The TouchTable is “an easy to use display device that detects the location and movement of users’ hands on its surface to dynamically change a projected image in real-time.” And while standing with the design team, perhaps even with the clients, everyone can interact with the screen with simple, intuitive gestures.
So imagine a shoal of hands and fingers recontouring swales and berms, rearranging town centers and Olympic venues, erasing entire neighborhoods with the fanatical zeal of a developer, and even plotting out evacuation routes during times of natural disasters.
With gentle pressures and soft caresses.
But for something that's immersive, try a CAVE, such as the one in the Electronic Visualization Lab at the University of Illinois Chicago.

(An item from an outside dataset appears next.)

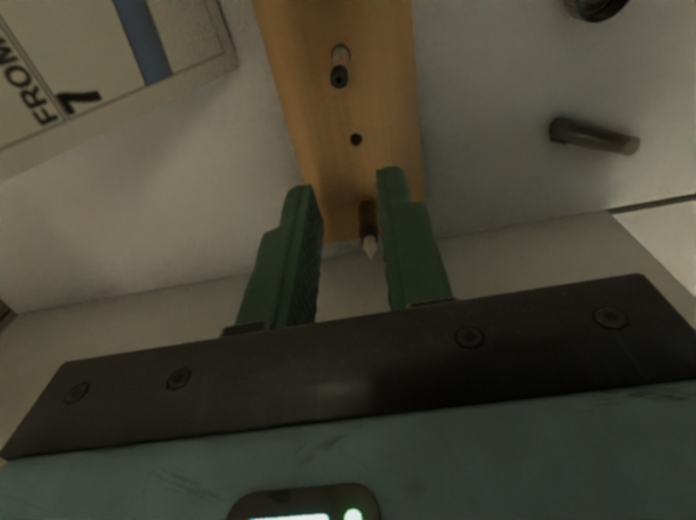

As the name somewhat implies, the CAVE is a “surround-screen, surround-sound, projection-based virtual reality (VR) system. The illusion of immersion is created by projecting 3D computer graphics into a 10'x10'x9' cube composed of display screens that completely surround the viewer. It is coupled with head and hand tracking systems to produce the correct stereo perspective and to isolate the position and orientation of a 3D input device.”

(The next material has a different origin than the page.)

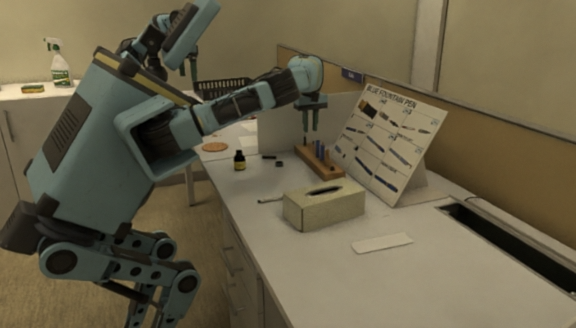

If you like, have a look at this landscape architecture thesis in which a CAVE was used to design and code a virtual landscape of an Australian Aboriginal creation narrative.
For something that's completely immersive, try the Cube at the University of Illinois Urbana/Champaign. “The viewer/subject in the Cube enjoys a completely untethered visualization experience. A twenty-four sensor wireless Ascension MotionStar tracking system transmits 6DOF information from the subject. Active stereo is viewed through a Stereographics LCD shutter-glass system. Spatialized sonification is afforded each subject through head-related transfer function-generated sound, based on information from the Motionstar system.”
Anyone drooling yet?
“Additional data gathering/presenting devices, such as hand-held wireless computers, wireless microphones and wireless cameras can be incorporated in an individual experimenter's research.”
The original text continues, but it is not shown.